Uma figura improvável esteve na passada segunda-feira perante uma plateia de socialistas a apresentar o livro de Pedro Adão e Silva e Mariana Trigo Pereira “Cuidar do Futuro – Os mitos do Estado social português”. Essa figura era Manuela Ferreira Leite. Na sua intervenção, a antiga líder do PSD não poupou o governo, falando de uma “quebra de confiança” dos cidadãos.
Enquanto ministra das Finanças de Durão Barroso, Ferreira Leite foi acusada de viver obcecada com os valores do défice, ao ponto de o Presidente Jorge Sampaio dizer, numa célebre frase, “há vida para além do défice”. Na altura, a ministra chegou a afirmar: “Nós tomaremos todas as medidas que forem necessárias para que esse objectivo [redução do défice] seja cumprido.”
Porém, hoje que o governo parece cumprir o tipo de política que a antiga ministra das Finanças defendia, Ferreira Leite não perde uma oportunidade para mandar alfinetadas ao governo laranja… O que a motiva?
Há quem acredite que, ao criticar o executivo de Passos Coelho, Ferreira Leite só tem mostrado a sua imparcialidade.

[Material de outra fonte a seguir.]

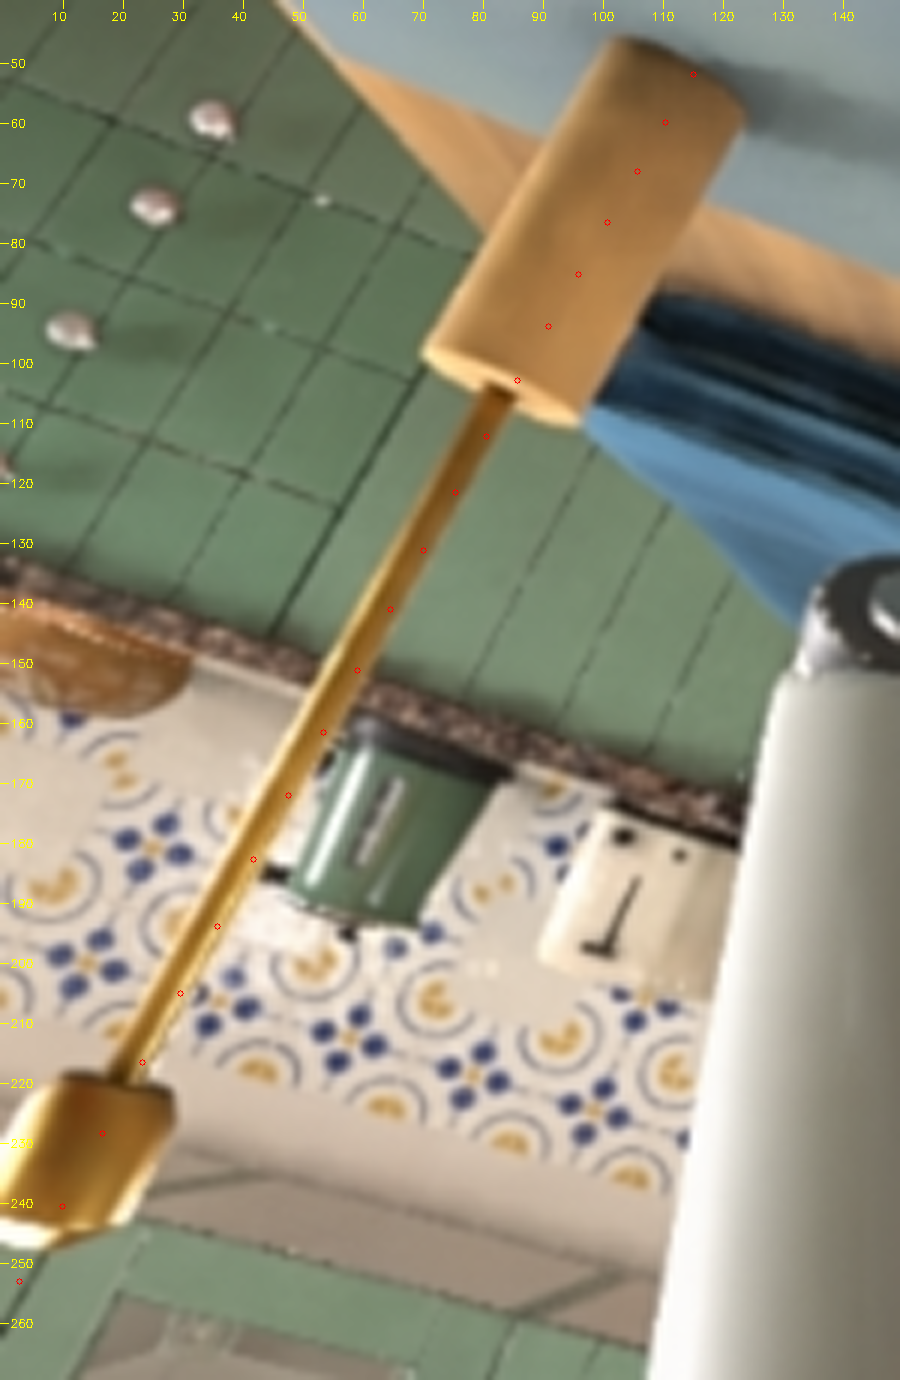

Outros, menos benevolentes, acham que se trata de uma vingança pelos cortes no valor da sua pensão. Penso que há uma terceira explicação para isso (e que, de resto, não exclui por completo as anteriores): a dama-de-ferro do PSD não consegue perdoar ao homem que a substituiu na liderança do partido.

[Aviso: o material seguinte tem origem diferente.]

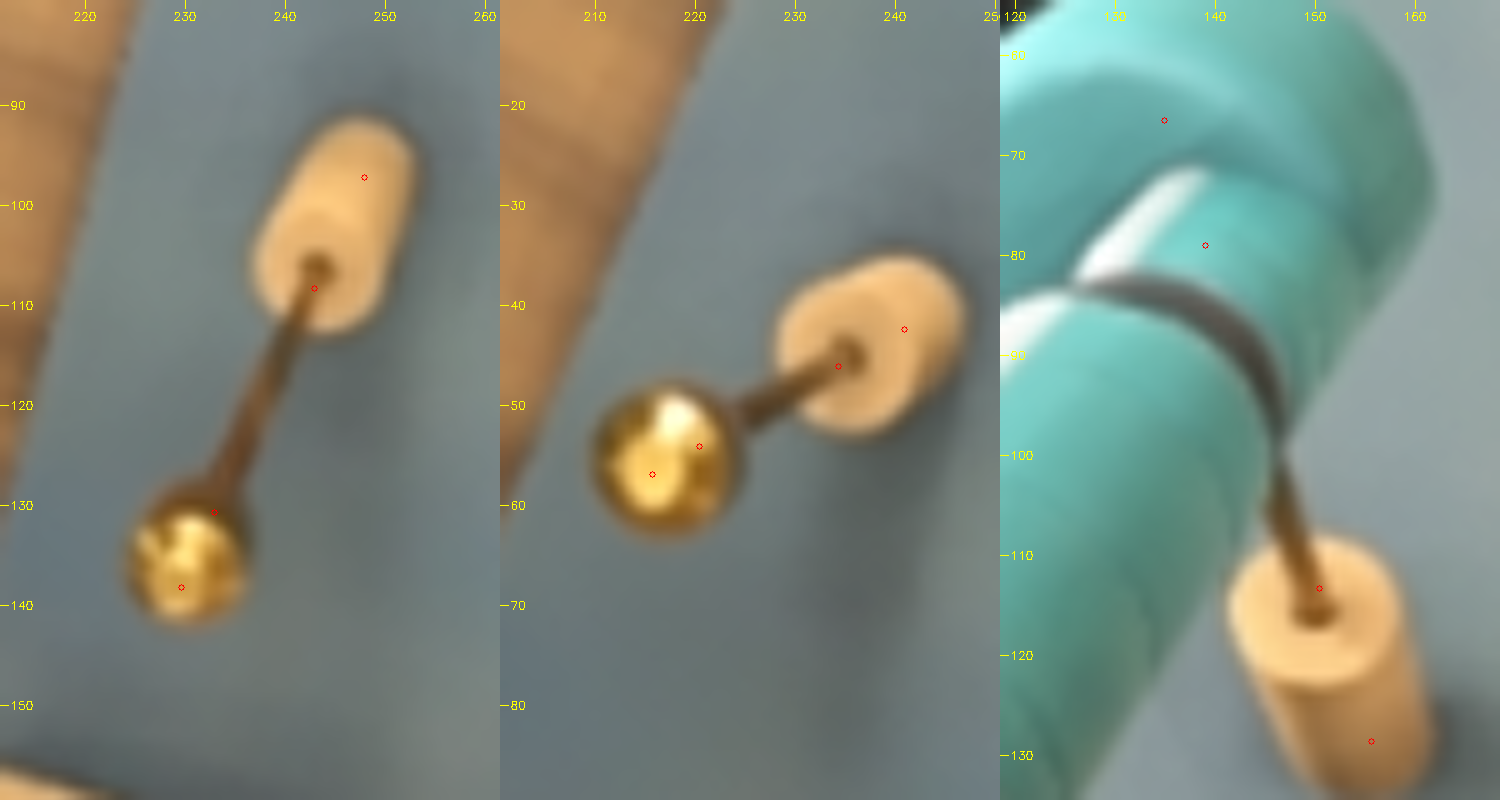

Pode uma figura destacada dos sociais-democratas dar a sua opinião? Claro que pode. Não tem direito a criticar o seu partido? Com certeza que tem (e ainda bem que dispõe de liberdade para isso). Mas num momento em que se joga o tudo ou nada na campanha para as legislativas, não deixa de ser estranho ver Ferreira Leite mais próxima dos socialistas que do seu partido. Tão estranho que se torna legítimo questionarmo-nos de que lado está realmente. E quais os seus motivos.